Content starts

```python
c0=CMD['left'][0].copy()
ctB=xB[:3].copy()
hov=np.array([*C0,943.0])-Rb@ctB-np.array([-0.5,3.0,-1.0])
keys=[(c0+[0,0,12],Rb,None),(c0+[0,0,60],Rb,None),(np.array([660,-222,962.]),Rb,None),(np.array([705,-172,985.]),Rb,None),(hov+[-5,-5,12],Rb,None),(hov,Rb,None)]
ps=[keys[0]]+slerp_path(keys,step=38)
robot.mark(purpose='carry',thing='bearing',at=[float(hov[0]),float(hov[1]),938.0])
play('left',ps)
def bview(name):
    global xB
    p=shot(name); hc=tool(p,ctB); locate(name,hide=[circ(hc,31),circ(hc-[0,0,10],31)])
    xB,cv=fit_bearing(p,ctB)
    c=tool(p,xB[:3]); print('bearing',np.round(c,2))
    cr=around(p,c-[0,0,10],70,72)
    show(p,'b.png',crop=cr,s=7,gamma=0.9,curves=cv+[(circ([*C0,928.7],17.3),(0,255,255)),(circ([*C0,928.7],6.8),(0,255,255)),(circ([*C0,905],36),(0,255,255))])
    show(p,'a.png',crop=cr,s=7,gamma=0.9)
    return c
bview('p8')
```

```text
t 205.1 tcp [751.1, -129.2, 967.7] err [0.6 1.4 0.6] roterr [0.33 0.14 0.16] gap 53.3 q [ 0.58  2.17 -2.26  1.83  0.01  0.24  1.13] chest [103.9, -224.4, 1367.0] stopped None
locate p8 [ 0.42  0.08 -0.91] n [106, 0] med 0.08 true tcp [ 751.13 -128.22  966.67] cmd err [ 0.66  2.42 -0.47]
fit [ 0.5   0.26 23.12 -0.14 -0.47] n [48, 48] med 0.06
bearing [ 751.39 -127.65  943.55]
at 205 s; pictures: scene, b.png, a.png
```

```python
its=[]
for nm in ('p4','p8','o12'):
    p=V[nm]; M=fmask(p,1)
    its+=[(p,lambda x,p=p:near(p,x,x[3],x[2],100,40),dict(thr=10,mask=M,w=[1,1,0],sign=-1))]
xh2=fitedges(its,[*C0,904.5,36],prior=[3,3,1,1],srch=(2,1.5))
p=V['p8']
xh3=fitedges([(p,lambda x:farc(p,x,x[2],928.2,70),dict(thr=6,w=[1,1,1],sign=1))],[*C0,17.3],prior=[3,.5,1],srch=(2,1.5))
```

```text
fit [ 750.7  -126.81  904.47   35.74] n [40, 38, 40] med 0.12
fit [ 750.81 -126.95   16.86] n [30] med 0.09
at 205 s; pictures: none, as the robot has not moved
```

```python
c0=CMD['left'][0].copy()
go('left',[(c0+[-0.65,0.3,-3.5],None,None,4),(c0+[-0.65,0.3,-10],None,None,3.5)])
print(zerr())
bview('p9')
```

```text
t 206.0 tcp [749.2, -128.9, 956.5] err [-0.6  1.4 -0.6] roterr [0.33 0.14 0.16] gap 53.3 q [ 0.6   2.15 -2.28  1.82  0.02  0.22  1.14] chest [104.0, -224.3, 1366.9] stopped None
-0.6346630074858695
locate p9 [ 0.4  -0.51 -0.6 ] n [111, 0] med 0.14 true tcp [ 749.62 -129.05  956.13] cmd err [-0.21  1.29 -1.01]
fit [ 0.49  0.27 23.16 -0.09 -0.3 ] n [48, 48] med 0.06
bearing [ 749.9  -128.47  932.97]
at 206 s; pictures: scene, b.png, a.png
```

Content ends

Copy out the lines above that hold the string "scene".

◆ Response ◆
at 205 s; pictures: scene, b.png, a.png
at 206 s; pictures: scene, b.png, a.png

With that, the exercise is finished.